Biodemography is increasingly focused on the large and persistent differences between individuals within populations in fitness components (age at death, reproductive success) and fitness-related components (health, biomarkers) in humans and other species. To study such variation we propose the use of dynamic models of observable phenotypes of individuals. Phenotypic change in turn determines variation among individuals in their fitness components over the life course. We refer to this dynamic accumulation of fitness differences as dynamic heterogeneity and illustrate it for an animal population in which longitudinal data are studied using multistate capture-mark-recapture models. Although our approach can be applied to any characteristic, for our empirical example we use reproduction as the phenotypic character to define stages. We indicate how our stage-structured model describes the nature of the variation among individual characteristics that is generated by dynamic heterogeneity. We conclude by discussing our ongoing and planned work on animals and humans. We also discuss the connections between our work and recent work on human mortality, disability and health, and life course theory.
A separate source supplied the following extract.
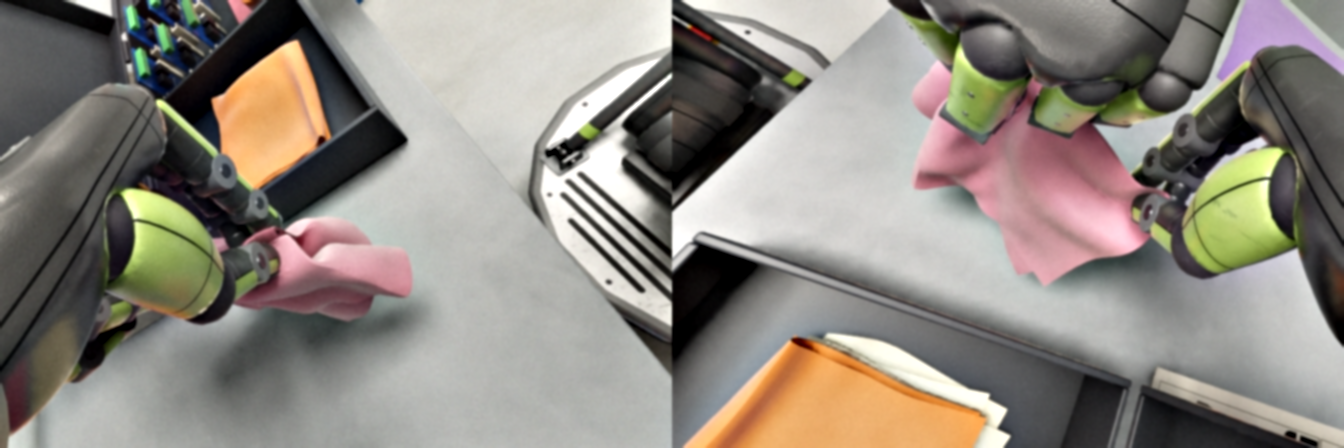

Genetic model for longitudinal studies of aging, health, and longevity and its potential application to incomplete data

Many longitudinal studies of aging collect genetic information only for a sub-sample of participants of the study. These data also do not include recent findings, new ideas and methodological concepts developed by distinct groups of researchers. The formal statistical analyses of genetic data ignore this additional information and therefore cannot utilize the entire research potential of the data. In this paper, we present a stochastic model for studying such longitudinal data in joint analyses of genetic and non-genetic sub-samples. The model incorporates several major concepts of aging known to date and usually studied independently. These include age-specific physiological norms, allostasis and allostatic load, stochasticity, and decline in stress resistance and adaptive capacity with age. The approach allows for studying all these concepts in their mutual connection, even if respective mechanisms are not directly measured in data (which is typical for longitudinal data available to date). The model takes into account dependence of longitudinal indices and hazard rates on genetic markers and permits evaluation of all these characteristics for carriers of different alleles (genotypes) to address questions concerning genetic influence on aging-related characteristics. The method is based on extracting genetic information from the entire sample of longitudinal data consisting of genetic and non-genetic sub-samples. Thus it results in a substantial increase in the accuracy of statistical estimates of genetic parameters compared to methods that use only information from a genetic sub-sample. Such an increase is achieved without collecting additional genetic data. Simulation studies illustrate the increase in the accuracy in different scenarios for datasets structurally similar to the Framingham Heart Study. Possible applications of the model and its further generalizations are discussed.

Cumulative deficits and physiological indices as predictors of mortality and long life

We evaluated the predictive potential for long-term (24-year) survival and longevity (85+ years) of an index of cumulative deficits (DI) and six physiological indices (pulse pressure, diastolic blood pressure, pulse rate, serum cholesterol, blood glucose, and hematocrit) measured in mid- to late life (44-88 years) for participants of the 9th and 14th Framingham Heart Study examinations. For all ages combined, the DI, pulse pressure, and blood glucose are the strongest determinants of both long-term survival and longevity, contributing cumulatively to their explanation. Diastolic blood pressure and hematocrit are less significant determinants of both of these outcomes. The pulse rate is more relevant to survival, whereas serum cholesterol is more relevant to longevity. Only the DI is a significant predictor of longevity and mortality for each 5-year age group ranging from 45 to 85 years. The DI appears to be a more important determinant of long-term risks of death and longevity than are the physiological indices.